In 2014, KSE acquired InterMedia Outdoor Holdings from InterMedia Partners which included Sportsman Channel, 15 market leading outdoor magazines, and 17 top websites, as well as television production operations. The company was later renamed Outdoor Sportsman Group. On October 12, 2015, Kroenke Sports Enterprises, announced they would acquire Wilks Broadcasting's Denver properties, including KXKL-FM, Country KWOF, and Adult Top 40 KIMN. Once the sale was approved by the FCC, KSE was expected to flip one of the three outlets to Sports and the Denver Nuggets, Colorado Avalanche, and Colorado Rapids would then move from their radio home in Denver, which was KKFN. The transaction was consummated on December 31, 2015, at a purchase price of $54 million.

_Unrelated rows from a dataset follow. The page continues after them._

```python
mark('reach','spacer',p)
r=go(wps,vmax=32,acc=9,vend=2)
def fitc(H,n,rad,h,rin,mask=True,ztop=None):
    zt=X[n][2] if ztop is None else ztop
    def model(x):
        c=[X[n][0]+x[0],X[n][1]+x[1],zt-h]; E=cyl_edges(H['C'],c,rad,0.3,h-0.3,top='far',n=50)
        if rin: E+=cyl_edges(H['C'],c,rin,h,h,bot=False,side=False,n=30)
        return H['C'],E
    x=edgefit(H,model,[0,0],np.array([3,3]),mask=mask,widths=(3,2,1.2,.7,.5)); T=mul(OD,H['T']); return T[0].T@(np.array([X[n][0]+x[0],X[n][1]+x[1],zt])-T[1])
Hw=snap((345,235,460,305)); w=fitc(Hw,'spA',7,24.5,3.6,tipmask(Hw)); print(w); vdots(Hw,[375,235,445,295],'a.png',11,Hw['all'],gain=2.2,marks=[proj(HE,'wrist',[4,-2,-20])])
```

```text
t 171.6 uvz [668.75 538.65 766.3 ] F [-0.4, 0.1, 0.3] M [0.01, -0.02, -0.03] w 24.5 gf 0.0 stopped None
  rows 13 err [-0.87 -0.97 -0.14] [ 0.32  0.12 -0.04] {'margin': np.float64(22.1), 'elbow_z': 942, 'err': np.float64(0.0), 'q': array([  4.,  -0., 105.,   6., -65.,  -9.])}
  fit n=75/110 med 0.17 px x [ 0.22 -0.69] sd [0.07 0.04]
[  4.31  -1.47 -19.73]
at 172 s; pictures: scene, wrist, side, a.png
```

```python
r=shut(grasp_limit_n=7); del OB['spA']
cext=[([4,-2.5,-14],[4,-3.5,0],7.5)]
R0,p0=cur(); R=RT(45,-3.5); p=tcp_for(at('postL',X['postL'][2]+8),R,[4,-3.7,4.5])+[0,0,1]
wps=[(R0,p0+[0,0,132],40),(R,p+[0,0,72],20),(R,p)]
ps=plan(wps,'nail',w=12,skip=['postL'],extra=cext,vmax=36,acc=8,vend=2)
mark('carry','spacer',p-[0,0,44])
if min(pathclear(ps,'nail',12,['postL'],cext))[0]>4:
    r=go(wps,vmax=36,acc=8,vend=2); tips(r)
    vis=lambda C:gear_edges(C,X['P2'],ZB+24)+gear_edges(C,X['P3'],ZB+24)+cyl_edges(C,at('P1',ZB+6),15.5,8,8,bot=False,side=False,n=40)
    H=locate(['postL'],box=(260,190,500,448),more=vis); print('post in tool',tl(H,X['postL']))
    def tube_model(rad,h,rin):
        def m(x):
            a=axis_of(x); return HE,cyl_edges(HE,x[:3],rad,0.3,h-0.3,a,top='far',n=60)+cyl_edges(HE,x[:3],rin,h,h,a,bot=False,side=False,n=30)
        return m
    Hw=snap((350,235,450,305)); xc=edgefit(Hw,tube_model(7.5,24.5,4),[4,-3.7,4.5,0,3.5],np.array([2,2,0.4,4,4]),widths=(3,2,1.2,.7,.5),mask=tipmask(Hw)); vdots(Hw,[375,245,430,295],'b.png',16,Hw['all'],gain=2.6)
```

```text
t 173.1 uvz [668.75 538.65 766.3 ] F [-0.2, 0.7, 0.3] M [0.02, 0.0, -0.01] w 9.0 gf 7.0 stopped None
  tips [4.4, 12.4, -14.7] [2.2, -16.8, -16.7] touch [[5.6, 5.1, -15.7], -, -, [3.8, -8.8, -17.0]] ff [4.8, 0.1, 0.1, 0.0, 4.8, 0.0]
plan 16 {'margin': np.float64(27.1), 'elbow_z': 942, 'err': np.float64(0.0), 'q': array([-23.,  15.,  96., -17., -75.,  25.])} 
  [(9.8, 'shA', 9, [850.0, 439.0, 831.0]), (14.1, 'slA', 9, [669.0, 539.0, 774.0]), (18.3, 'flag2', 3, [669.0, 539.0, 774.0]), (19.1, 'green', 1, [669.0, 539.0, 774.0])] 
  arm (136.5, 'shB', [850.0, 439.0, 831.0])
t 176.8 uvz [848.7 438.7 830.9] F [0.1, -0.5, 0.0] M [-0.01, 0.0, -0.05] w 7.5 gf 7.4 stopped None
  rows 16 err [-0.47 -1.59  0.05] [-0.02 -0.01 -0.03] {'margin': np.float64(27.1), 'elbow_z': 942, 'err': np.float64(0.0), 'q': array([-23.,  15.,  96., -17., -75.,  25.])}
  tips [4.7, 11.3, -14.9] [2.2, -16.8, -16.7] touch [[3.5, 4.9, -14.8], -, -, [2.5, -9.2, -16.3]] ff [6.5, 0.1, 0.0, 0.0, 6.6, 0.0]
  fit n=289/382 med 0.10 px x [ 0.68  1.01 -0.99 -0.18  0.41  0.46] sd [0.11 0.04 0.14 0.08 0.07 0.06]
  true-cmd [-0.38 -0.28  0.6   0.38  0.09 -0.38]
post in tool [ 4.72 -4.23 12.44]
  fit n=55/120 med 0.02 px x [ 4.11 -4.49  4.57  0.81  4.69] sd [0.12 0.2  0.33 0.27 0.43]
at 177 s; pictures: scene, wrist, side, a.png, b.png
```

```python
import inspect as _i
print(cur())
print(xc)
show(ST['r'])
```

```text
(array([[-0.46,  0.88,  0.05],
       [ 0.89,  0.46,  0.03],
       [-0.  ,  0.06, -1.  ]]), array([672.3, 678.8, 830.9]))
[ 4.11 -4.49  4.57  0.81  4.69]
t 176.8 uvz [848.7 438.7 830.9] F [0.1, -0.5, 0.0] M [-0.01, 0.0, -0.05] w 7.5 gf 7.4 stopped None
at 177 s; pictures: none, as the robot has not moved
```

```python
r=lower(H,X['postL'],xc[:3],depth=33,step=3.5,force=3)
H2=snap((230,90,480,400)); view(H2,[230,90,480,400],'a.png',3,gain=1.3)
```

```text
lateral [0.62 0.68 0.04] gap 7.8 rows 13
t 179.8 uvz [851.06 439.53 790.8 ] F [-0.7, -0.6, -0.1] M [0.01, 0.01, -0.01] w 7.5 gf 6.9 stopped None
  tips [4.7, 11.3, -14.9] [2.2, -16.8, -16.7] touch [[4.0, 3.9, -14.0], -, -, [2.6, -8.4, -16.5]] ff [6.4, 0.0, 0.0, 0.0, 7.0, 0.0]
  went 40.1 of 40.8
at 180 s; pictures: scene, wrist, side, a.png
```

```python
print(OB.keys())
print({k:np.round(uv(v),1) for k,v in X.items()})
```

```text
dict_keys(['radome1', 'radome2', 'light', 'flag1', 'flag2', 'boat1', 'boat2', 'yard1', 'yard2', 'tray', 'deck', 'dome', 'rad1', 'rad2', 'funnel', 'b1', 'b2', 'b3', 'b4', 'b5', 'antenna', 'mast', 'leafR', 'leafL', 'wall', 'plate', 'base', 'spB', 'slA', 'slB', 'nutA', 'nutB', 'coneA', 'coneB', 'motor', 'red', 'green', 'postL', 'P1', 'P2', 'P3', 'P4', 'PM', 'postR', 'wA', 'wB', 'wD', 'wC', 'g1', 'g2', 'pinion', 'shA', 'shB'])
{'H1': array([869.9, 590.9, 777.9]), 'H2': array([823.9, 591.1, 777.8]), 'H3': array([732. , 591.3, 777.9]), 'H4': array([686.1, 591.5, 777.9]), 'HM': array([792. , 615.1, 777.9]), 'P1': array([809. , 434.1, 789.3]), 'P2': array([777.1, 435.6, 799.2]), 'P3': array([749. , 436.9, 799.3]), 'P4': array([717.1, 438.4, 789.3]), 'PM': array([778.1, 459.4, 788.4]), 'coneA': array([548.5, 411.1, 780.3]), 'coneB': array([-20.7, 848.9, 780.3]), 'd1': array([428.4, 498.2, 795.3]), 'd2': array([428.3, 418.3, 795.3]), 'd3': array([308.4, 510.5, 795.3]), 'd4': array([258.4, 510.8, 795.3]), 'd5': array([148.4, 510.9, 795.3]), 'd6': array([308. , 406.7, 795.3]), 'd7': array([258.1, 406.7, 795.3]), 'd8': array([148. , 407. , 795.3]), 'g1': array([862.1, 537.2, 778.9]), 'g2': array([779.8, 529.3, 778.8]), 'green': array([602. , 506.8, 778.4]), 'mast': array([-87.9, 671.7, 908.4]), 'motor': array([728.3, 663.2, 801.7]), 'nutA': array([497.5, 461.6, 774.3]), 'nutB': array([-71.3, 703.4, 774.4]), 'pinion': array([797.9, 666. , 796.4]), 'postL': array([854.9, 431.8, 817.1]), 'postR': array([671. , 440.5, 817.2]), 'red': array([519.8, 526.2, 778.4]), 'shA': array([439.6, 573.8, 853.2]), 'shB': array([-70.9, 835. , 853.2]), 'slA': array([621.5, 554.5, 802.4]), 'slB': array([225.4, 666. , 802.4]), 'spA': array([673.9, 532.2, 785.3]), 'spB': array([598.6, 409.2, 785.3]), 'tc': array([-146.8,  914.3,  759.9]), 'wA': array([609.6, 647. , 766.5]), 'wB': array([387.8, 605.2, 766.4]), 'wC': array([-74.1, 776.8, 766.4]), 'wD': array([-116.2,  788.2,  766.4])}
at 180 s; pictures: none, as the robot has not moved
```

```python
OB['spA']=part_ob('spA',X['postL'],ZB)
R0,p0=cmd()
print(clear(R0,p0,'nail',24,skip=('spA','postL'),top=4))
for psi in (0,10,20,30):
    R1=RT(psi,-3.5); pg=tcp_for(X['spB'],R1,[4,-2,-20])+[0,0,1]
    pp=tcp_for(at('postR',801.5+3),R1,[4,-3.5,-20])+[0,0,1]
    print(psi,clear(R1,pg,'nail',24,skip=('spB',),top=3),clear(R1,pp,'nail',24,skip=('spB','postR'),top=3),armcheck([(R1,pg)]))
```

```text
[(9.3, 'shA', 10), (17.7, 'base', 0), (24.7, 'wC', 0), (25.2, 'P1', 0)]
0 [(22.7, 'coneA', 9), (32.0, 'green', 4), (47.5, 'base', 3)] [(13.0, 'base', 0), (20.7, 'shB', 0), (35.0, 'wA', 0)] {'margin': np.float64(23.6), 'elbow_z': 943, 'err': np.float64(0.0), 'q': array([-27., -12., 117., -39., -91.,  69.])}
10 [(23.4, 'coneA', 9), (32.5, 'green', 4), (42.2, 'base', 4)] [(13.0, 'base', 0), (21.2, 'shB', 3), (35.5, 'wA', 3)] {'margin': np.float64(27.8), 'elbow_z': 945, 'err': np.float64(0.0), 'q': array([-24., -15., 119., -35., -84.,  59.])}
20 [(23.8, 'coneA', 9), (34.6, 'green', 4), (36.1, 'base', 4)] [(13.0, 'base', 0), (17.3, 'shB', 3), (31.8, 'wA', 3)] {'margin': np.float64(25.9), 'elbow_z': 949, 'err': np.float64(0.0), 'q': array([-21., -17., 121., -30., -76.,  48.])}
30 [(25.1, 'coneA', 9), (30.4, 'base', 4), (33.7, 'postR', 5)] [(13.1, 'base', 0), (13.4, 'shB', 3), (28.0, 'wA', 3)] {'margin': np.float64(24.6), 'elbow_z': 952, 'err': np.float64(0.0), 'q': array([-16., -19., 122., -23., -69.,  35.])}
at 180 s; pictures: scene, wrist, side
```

On December 17, 2015, Entercom announced that it would sell KRWZ to KSE Radio Ventures (a division of Kroenke Sports & Entertainment), who would add the station to its three recently acquired FM properties in the Denver market. KSE also announced that KRWZ would flip to a new format when the sale closed, as Entercom moved the Oldies format to KEZW on December 27. On the same day, KRWZ began stunting with mostly adult standards music, as well as redirecting listeners to KEZW. After the change of ownership, KRWZ would adopt the new KKSE call letters. Furthermore, KSE announced that the station would return to sports talk and become "Altitude Sports 950" (named after KSE's Altitude cable channel). That was followed by the flipping of country formatted KWOF to sports KKSE-FM.